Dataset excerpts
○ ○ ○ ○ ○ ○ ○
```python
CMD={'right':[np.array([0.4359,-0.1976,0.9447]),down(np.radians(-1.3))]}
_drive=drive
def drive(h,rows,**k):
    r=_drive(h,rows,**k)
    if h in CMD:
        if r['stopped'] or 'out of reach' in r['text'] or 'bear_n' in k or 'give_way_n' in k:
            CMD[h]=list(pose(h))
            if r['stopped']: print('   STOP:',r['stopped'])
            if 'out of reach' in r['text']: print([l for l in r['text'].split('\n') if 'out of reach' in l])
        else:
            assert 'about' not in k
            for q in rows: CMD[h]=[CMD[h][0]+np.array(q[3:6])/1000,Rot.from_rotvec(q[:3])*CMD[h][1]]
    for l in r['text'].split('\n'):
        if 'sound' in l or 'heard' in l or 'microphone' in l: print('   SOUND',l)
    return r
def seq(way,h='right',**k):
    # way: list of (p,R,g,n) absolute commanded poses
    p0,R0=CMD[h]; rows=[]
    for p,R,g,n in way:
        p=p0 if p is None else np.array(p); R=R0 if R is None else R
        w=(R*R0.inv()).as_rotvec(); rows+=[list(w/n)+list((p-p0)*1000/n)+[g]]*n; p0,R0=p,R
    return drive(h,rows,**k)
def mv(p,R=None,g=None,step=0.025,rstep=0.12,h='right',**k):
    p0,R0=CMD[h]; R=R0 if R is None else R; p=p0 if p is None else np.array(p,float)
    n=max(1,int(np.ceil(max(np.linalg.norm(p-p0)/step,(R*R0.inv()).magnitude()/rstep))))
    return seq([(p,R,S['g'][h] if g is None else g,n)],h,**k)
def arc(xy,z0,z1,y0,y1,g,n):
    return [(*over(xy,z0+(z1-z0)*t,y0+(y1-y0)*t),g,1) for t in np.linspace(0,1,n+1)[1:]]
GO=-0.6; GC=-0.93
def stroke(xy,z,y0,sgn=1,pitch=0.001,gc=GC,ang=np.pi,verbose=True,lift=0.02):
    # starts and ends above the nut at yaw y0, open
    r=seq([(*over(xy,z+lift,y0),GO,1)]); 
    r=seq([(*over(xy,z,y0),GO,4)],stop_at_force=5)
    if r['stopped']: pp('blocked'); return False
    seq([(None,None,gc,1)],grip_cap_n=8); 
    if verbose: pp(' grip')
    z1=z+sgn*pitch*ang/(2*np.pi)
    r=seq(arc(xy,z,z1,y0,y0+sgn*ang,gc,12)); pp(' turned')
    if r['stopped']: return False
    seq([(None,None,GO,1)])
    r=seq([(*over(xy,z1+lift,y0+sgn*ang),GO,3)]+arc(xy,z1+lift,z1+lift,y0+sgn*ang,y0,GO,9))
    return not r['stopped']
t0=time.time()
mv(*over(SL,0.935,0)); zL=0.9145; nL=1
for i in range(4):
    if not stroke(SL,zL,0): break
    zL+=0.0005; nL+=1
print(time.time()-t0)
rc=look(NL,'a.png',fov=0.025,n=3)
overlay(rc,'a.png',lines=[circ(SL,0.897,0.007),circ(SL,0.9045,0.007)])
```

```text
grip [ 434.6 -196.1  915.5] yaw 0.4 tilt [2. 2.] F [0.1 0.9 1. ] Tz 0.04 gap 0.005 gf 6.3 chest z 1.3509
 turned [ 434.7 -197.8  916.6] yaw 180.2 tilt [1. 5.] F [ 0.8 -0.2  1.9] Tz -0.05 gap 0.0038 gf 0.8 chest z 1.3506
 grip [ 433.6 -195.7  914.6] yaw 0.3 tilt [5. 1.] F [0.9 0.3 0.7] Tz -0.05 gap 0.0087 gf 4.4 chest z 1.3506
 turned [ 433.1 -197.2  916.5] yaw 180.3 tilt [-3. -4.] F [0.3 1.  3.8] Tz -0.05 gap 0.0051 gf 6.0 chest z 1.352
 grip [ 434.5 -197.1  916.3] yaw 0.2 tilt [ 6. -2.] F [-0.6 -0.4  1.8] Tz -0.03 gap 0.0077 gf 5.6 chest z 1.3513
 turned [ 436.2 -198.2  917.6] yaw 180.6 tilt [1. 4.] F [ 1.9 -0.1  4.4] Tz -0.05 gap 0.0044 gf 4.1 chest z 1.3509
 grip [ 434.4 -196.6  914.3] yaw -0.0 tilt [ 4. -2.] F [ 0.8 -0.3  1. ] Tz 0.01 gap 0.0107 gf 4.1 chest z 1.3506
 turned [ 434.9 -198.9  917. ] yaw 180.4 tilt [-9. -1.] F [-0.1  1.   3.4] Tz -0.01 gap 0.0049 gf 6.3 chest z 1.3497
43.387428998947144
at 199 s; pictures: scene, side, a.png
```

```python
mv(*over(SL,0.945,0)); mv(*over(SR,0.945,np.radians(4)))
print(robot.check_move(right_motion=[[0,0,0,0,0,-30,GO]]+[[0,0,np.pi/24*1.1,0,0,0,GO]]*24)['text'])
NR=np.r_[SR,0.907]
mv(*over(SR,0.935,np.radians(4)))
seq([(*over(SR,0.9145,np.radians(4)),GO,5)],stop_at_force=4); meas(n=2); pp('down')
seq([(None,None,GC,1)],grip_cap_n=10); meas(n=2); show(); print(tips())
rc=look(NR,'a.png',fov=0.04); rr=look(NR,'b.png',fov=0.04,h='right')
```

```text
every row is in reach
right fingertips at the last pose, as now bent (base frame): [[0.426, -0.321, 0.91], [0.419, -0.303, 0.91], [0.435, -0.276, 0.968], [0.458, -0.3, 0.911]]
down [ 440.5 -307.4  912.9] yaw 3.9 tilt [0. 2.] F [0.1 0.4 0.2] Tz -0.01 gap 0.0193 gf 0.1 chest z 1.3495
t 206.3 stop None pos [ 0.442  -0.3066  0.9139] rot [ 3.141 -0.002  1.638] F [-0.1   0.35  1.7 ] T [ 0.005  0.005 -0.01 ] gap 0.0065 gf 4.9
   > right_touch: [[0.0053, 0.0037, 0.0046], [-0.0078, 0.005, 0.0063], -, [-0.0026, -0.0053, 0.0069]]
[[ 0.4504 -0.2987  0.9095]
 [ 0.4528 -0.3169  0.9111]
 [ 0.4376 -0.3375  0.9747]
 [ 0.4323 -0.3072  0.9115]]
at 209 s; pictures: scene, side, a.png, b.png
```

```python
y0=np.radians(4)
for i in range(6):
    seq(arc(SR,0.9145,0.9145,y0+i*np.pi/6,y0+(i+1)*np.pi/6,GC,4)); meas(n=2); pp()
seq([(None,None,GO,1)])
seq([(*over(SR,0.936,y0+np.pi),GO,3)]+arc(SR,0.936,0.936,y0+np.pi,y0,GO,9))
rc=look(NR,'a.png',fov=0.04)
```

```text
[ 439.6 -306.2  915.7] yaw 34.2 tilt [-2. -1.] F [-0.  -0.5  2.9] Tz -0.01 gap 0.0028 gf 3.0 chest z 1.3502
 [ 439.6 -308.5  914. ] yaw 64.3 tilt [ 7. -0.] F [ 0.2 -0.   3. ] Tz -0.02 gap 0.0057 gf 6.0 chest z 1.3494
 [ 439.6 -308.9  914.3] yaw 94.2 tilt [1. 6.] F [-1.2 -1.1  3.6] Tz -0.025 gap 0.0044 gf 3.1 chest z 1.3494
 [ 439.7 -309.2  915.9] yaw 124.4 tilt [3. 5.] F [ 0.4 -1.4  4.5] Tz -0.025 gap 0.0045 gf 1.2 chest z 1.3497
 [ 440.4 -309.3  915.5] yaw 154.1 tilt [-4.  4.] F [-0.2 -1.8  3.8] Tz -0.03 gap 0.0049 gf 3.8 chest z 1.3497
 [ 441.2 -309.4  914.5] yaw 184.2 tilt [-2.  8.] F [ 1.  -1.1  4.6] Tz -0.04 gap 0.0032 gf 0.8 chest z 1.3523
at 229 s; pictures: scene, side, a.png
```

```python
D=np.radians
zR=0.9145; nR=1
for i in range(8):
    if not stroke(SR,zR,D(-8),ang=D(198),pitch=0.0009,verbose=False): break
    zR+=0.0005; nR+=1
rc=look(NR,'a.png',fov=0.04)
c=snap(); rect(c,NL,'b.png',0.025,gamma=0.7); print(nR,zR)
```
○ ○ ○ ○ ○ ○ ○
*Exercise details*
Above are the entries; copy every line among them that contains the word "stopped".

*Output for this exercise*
        if r['stopped'] or 'out of reach' in r['text'] or 'bear_n' in k or 'give_way_n' in k:
            if r['stopped']: print('   STOP:',r['stopped'])
    if r['stopped']: pp('blocked'); return False
    if r['stopped']: return False
    return not r['stopped']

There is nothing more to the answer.